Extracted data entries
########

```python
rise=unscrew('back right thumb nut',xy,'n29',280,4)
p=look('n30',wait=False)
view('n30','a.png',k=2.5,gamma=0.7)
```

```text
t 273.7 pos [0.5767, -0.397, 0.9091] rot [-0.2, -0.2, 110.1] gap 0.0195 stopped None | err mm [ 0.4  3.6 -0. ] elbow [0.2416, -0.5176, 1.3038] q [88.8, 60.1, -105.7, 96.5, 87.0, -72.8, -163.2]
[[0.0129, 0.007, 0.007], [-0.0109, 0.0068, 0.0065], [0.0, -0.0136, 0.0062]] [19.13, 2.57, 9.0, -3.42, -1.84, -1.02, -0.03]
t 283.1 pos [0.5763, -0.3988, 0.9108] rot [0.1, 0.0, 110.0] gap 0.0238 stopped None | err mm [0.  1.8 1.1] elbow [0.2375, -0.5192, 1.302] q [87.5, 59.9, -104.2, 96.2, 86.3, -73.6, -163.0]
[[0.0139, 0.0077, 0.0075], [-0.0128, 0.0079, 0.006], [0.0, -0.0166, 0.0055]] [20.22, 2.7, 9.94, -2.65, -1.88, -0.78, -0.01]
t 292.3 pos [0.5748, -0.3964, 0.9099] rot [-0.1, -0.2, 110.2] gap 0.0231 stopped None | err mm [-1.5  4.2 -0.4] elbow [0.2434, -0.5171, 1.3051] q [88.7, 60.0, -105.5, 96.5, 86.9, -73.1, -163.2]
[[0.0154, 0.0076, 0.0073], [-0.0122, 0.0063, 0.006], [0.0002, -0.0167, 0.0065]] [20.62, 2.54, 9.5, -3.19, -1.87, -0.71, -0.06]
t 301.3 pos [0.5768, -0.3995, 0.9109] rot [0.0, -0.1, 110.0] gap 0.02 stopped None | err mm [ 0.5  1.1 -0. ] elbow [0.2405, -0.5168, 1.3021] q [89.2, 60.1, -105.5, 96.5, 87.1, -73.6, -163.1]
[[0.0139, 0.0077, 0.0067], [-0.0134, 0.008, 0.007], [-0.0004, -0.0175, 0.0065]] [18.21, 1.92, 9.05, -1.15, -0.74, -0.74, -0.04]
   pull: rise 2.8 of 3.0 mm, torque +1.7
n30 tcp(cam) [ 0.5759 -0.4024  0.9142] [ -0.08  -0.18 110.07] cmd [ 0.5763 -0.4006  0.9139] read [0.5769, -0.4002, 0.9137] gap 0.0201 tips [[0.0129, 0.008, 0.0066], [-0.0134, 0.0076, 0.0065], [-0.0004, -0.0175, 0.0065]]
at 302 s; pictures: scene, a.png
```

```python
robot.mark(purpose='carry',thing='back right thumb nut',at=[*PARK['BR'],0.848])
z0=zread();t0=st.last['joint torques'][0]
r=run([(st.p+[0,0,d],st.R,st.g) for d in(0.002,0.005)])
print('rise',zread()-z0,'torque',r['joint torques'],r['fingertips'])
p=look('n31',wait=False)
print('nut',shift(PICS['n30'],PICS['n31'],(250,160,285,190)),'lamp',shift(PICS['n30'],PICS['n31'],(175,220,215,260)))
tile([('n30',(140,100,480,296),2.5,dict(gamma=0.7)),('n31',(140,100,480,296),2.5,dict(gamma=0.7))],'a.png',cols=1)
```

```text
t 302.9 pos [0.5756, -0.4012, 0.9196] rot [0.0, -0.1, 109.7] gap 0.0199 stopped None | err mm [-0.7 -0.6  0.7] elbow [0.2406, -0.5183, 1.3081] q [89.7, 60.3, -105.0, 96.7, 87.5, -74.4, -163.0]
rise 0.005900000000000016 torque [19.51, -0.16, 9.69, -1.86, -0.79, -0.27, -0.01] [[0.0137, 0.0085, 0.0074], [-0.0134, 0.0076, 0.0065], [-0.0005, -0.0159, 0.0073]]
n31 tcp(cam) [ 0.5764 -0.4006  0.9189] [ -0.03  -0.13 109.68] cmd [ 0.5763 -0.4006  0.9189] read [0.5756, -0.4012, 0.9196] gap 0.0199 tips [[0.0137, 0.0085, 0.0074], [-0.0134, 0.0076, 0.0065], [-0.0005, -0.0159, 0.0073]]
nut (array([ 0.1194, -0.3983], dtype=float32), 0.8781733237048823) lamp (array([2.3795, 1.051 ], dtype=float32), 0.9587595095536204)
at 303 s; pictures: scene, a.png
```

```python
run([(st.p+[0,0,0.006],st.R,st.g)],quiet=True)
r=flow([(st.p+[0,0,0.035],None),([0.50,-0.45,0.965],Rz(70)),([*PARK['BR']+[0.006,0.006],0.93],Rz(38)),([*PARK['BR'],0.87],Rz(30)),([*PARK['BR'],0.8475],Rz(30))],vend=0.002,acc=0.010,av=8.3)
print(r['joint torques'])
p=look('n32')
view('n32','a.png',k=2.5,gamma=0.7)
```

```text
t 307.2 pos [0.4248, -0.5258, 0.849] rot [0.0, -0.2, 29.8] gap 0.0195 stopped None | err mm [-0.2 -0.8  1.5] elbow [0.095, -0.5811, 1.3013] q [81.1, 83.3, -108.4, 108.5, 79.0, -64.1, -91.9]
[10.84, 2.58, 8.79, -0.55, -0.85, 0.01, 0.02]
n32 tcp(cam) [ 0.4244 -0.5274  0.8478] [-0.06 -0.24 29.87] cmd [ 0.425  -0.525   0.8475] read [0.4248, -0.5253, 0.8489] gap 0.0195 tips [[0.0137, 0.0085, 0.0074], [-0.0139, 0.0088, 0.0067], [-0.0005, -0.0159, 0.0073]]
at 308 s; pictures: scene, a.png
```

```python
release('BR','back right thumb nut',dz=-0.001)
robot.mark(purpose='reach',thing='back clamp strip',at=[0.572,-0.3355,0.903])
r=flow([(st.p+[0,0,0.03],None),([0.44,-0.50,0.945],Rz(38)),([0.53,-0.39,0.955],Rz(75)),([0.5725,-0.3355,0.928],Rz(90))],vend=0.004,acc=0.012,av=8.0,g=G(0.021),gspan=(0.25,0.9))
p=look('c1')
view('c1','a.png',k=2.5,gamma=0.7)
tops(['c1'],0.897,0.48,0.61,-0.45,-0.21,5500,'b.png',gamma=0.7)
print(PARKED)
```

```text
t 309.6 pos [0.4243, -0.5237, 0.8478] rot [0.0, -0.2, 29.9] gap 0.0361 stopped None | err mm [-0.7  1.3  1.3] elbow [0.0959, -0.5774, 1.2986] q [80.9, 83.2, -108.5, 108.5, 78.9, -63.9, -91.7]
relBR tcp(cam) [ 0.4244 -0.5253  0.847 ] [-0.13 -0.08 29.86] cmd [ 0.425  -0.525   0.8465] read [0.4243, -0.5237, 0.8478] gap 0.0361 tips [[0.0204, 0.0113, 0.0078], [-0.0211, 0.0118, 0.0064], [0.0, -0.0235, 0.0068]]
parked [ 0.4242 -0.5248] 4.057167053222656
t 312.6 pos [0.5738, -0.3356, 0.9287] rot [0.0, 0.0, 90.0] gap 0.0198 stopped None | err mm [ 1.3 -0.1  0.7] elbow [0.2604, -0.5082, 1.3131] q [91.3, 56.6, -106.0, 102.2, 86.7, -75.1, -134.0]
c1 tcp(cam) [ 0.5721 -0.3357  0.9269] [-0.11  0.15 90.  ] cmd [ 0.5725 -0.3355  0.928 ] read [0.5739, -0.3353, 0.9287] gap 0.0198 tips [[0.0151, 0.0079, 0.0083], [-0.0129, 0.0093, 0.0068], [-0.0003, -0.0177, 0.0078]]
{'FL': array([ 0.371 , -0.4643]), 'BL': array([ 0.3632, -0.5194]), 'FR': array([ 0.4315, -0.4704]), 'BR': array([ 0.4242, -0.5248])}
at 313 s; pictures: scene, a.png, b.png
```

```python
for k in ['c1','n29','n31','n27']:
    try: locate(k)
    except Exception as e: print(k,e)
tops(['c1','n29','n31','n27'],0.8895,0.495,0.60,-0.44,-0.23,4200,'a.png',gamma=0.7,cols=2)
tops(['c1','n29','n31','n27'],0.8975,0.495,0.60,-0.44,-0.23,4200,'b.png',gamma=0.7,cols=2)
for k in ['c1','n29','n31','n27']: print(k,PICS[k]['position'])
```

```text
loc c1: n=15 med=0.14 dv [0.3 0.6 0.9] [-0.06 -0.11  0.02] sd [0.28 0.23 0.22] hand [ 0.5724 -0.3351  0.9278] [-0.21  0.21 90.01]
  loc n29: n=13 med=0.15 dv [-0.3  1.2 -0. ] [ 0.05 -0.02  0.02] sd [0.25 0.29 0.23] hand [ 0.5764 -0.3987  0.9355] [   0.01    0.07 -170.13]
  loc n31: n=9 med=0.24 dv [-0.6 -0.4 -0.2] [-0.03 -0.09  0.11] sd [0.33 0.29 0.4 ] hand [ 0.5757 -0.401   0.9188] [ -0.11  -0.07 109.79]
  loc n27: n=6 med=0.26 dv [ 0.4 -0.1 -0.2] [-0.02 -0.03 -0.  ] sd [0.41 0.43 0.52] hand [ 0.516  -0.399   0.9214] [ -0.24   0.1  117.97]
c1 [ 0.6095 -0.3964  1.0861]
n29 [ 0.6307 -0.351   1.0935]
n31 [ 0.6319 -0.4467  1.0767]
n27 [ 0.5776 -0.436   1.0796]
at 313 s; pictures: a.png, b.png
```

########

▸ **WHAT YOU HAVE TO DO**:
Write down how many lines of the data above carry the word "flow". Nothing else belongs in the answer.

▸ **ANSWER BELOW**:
2